Positive Quote For Today

"The only way that we can live, is if we grow. The only way that we can grow is if we change. The only way that we can change is if we learn. The only way we can learn is if we are exposed. And the only way that we can become exposed is if we throw ourselves out into the open. Do it. Throw yourself."— C. JoyBell C.

How I Once Volunteered

With permission, I have extracted this picture-quote from a website called Cool n Smart. All rights reserved worldwide.

Right now as I pen this story, I am listening to "Canon in D Major", a soulful piece of classical music by Johann Pachelbel. The music conjures up in my mind memories of the time I volunteered to teach piano at a remote Catholic church in Kamuongo, Eastern Kenya, during the 2006 August holiday when I was a student in the institute division of Starehe Boys' Centre.

It was the late Anthony Munyao, a schoolmate of mine at Starehe, who had me volunteer at Kamuongo Catholic Church. He connected me to Fr. Vadakara, an Indian priest in charge of the church. And as soon as Fr. Vadakara and I got in touch, we arranged how I would travel to Kamuongo.

Although I can't recall how the weather was like on the morning I left Nairobi for Kamuongo, I do remember leaving home early in the morning, carrying a bag of clothes and the books I would read while at Kamuongo. Among the books I carried was Todd Siler's Think Like a Genius.

The journey to Kamuongo turned out to be quite long, for it involved boarding several public service vehicles. I arrived at the church in the evening just before darkness set in. Fr. Vadakara welcomed me warmly.

On the day that followed, which was a Monday, I was introduced to the students I would teach piano. For some strange reason, I can't recollect how many they were. All I remember is me beginning to tutor them piano and music theory with admirable zeal.

As our music lessons progressed, the number of students in my class dwindled. I only had two students at the end of the second week. And I was such a demanding teacher that I would pinch them on the fingers when they were slow at understanding my instructions. That's until one afternoon when they protested at my harsh way of teaching. Their protest softened me.

I taught the two students quite a lot in a short span of time. Among the things I had them learn were how to read sheet music, how to harmonize melodies on a combined staff, how to name keys on a piano and how to play the C Major scale on the piano using chords.

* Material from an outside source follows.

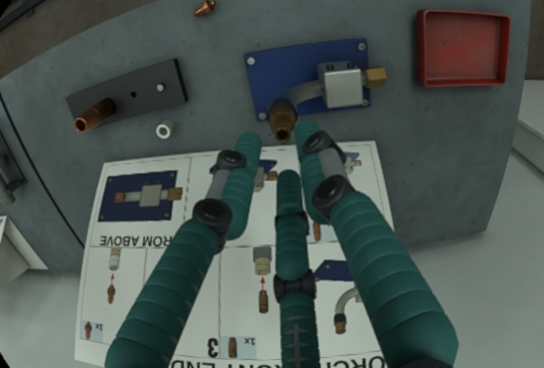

Well, the musical instrument we used was not a real piano but an electric piano keyboard. The piano keyboard had a recording of Pachelbel's "Canon in D" which I loved listening to in my spare time. That's why the piece of music conjures up in my mind memories of my time at Kamuongo, even to this day.

As far as I can remember, I stayed in Kamuongo for about three and a half weeks. And during those weeks, Fr. Vadakara treated me with enormous kindness. He always ensured I was well-fed by his cook. And he regularly invited me to dine with him in his mansion.

Fr. Vadakara also had a great respect for me, probably because I was schooling at Starehe Boys' Centre, one of the best institutions of learning in Kenya back then. He requested me to give a talk to youngsters in his church. I gladly acceded to his request and delivered to the youngsters a speech in which I challenged them to think like geniuses.

Besides teaching piano and giving a talk to church members at Kamuongo Catholic Church, I also learnt something valuable during the three and a half weeks I was at Kamuongo. That was how to ride a bicycle after one of my piano students freely allowed me to use his bike.

I will never forget the evening when, as I was learning how to operate the bike, I went for a ride on a sloping road next to the church. And yikes! The bike coasted down the road at full speed and I hadn't yet mastered how to control it. Fortunately, I didn't hit any of the men, cattle and donkeys that were on the road. I just reached safely down the road without causing any harm. That was my guardian angel protecting me from danger.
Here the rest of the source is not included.